Brenda Shaffer of the Washington Institute for Near East Policy calls Russia and Iran “partners in need,” motivated mainly by three ends: curbing U.S. influence, maintaining a multipolar world, and undermining U.S. efforts to sideline both states (take, for example, the new Baku-Tbilisi-Ceyhan pipeline which skirts both Iran and Russia). Yet Michael Eisenstadt, writing in Arms Control Today, says cooperation between the two countries “is driven as much by fear and mistrust as it is by opportunism and shared interests.” Regardless, closer Russia-Iran ties pose challenges to peace in the Middle East, analysts say, especially if Iran goes nuclear over the next decade.

Russia maintains Tehran’s nuclear program is peaceful and poses no threat to Iran’s neighbors (Reuters), much less to the United States. Yet Mohamed ElBaradei, director general of the International Atomic Energy Agency, says his agency is still “unable to confirm the peaceful nature of Iran´s nuclear program.” Moscow continues to voice its opposition to sanctions not only out of economic interest but also on the grounds that, as an instrument of diplomacy, their track record is suspect.

The most recent draft proposal before the Security Council calls for a ban on Iranian students of nuclear physics from studying abroad and denies visas to Iranian nuclear scientists (IANS).
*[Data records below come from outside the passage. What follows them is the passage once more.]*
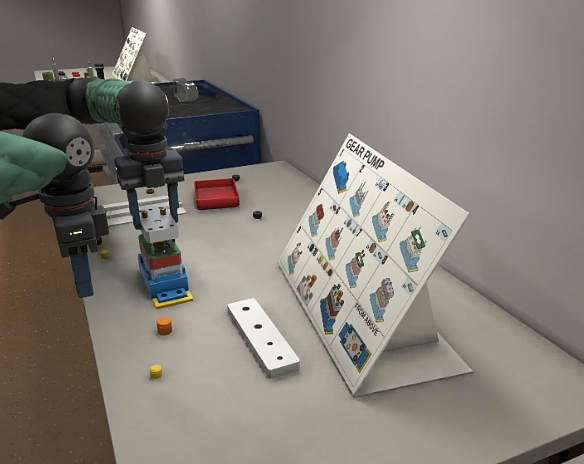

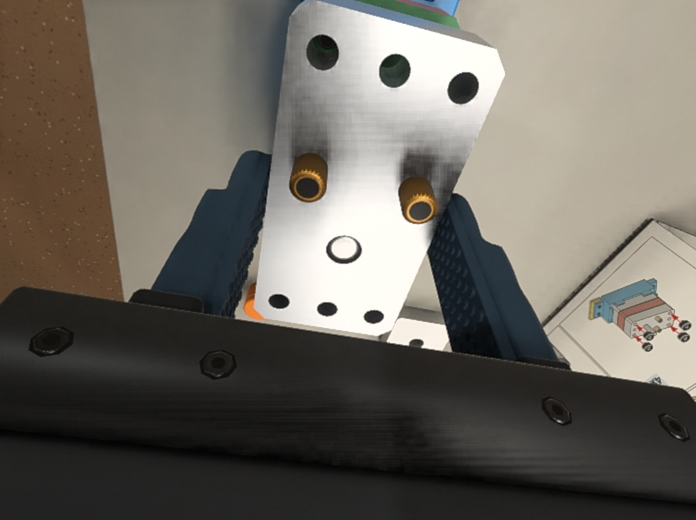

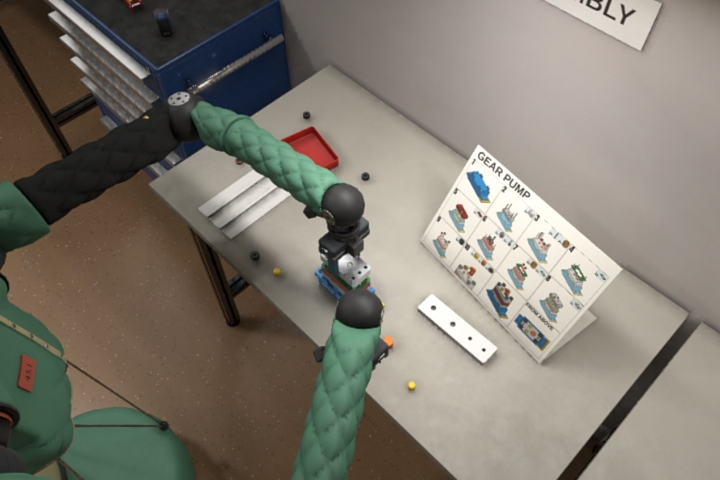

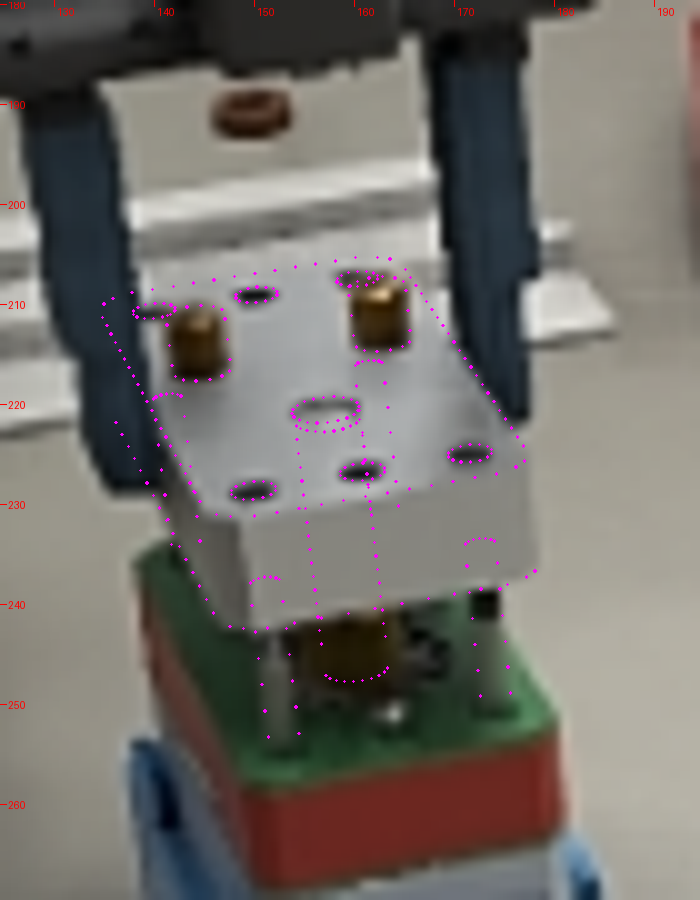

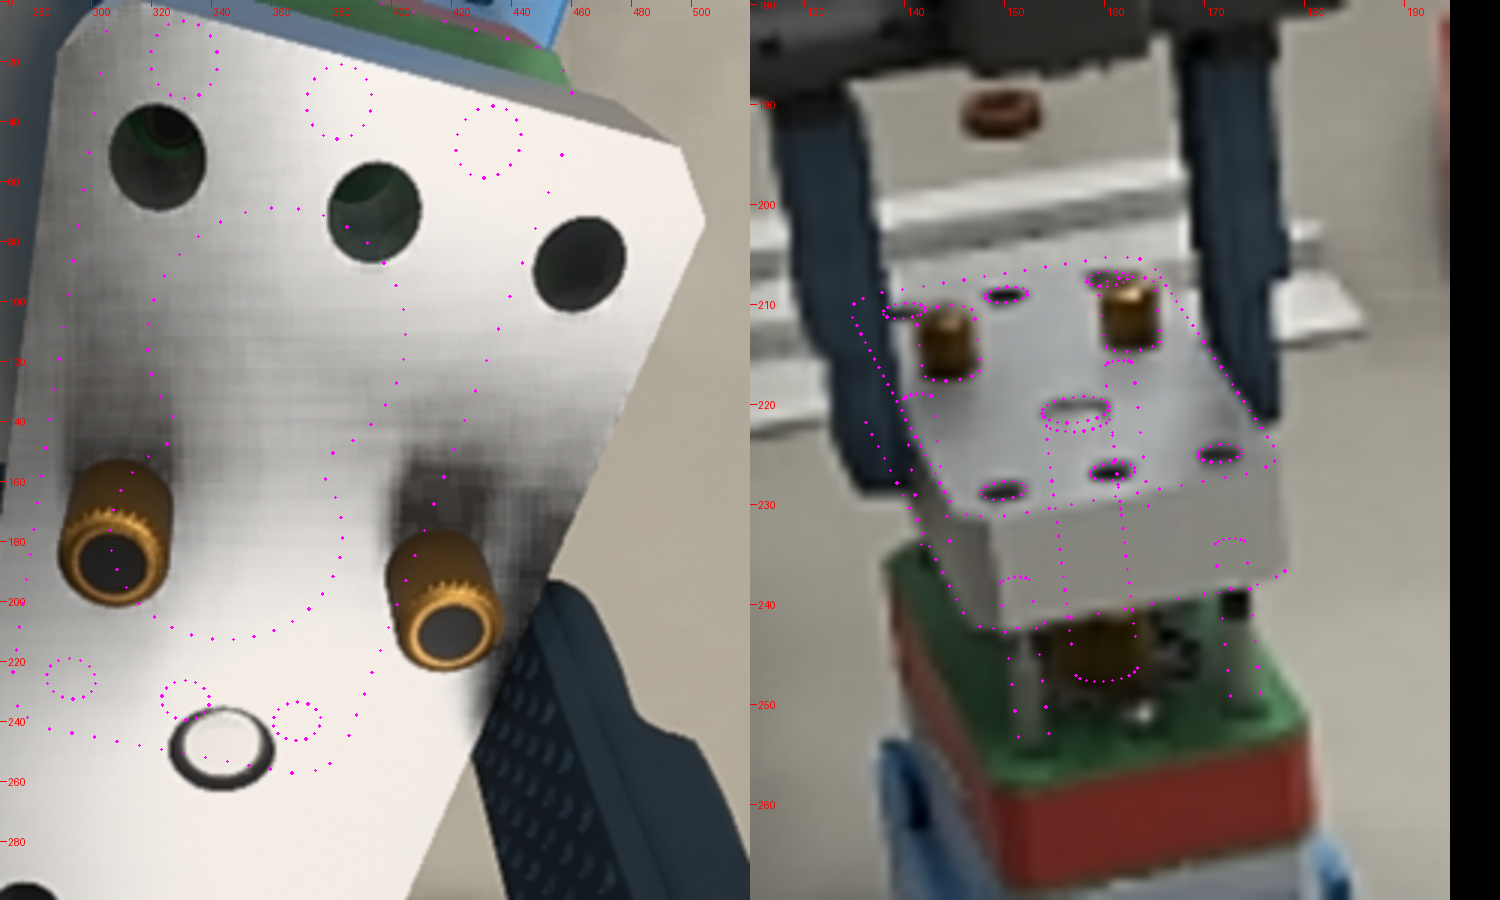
Yet Daniel Pipes, director of the Middle East Forum, calls these efforts “feeble” (NYSun). Mohsen Sazegara, a U.S.-based Iranian dissident, suggests tough talk and smart sanctions are in order. “The most important thing for the international community is to talk to the regime of Iran firmly and strongly,” he told CFR.org. Meanwhile, CFR Senior Fellow Max Boot says only sanctions against Iranian exports of crude would cripple the regime in Tehran but that “would require a concerted international effort. Don’t hold your breath” (LAT). Instead, he proposes a “soft” approach that includes, among other things, reestablishing an American embassy in Tehran in exchange for a suspension of Iran’s nuclear program.